Bu Song kaget sekali, tangannya serasa hancur dan panas. Selagi ia hendak melompat ke belakang, kakek itu sudah menyambar ke depan, tangan kanan kakek itu mencengkeram ke arah matanya sedangkan tangan kiri merampas suling!
Bu Song terkejut melihat tangan yang menyambar ke arah mata. Lengah sedikit saja tentu matanya akan menjadi buta atau setidaknya mukanya akan terluka dan bercacad. Terpaksa ia mengelak dan karena perhatiannya tercurah sepenuhnya menghadapi bahaya mengerikan ini, ia tidak dapat mencegah lagi sulingnya terampas. Ia hanya merasa betapa tiba-tiba pergelangan tangan kanannya tertotok dan menjadi seperti lumpuh, kemudian sulingnya terlepas dari genggamannya.

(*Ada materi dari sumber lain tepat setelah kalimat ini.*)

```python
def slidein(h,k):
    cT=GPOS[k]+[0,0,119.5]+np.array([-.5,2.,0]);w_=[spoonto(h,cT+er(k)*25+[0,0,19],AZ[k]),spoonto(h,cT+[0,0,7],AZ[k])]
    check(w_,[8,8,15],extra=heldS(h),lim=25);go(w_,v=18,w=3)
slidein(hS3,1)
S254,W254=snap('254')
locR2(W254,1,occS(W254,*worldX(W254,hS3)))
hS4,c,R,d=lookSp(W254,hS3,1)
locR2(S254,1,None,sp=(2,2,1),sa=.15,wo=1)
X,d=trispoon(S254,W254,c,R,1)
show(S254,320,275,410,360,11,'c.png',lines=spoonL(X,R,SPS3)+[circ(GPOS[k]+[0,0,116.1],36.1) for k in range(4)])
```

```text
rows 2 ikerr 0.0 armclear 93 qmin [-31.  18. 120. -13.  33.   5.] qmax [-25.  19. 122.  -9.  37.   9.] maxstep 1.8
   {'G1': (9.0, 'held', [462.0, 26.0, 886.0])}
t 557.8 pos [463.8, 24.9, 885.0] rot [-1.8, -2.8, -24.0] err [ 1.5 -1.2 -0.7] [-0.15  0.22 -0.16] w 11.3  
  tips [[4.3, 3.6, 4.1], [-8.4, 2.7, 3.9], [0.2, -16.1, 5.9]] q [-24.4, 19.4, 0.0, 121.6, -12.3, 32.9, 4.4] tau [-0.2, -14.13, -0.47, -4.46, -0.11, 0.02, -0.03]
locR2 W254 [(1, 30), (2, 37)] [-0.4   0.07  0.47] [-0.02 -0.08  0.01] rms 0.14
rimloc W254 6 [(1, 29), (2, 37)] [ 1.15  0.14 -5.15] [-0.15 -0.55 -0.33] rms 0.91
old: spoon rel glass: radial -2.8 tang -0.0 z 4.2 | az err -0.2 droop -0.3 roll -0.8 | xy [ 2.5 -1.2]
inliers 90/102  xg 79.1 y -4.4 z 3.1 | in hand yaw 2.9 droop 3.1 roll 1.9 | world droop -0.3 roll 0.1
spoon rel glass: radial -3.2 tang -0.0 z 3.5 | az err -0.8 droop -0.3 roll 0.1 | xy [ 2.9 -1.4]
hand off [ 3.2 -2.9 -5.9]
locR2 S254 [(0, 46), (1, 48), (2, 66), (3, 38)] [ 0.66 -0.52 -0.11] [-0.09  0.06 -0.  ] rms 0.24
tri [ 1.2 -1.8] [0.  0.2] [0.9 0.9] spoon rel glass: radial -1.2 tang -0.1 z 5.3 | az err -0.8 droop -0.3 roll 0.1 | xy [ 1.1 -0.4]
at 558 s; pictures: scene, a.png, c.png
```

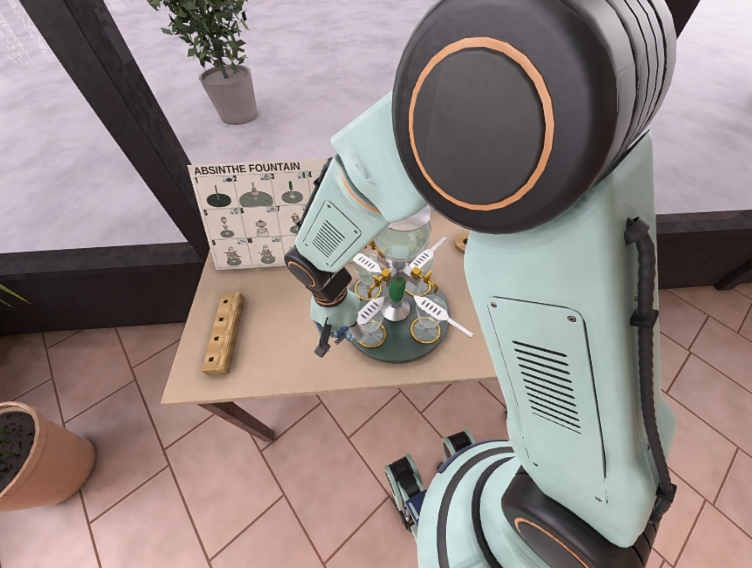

Dengan nekat ia melancarkan tendangannya mengenai pantat kurus Si Kakek tua yang sudah membalikkan tubuh setelah berhasil merampas suling, dan... tubuh kakek itu terlempar ke atas tinggi sekali dan tidak turun lagi!
Bu Song terheran dan memandang ke atas. Kiranya kakek itu sudah duduk di atas cabang sebatang pohon, duduk menggantungkan kedua kakinya dan kedua tangannya menimang-nimang suling emas, mengelus-elusnya dan mengintai lubang-lubangnya. Kemudian kakek itu meniup-niup lubang suling. Memang bisa berbunyi suling itu, akan tetapi bunyinya tidak keruan dan menyakitkan telinga. Memang kakek aneh ini selamanya tidak pernah meniup suling.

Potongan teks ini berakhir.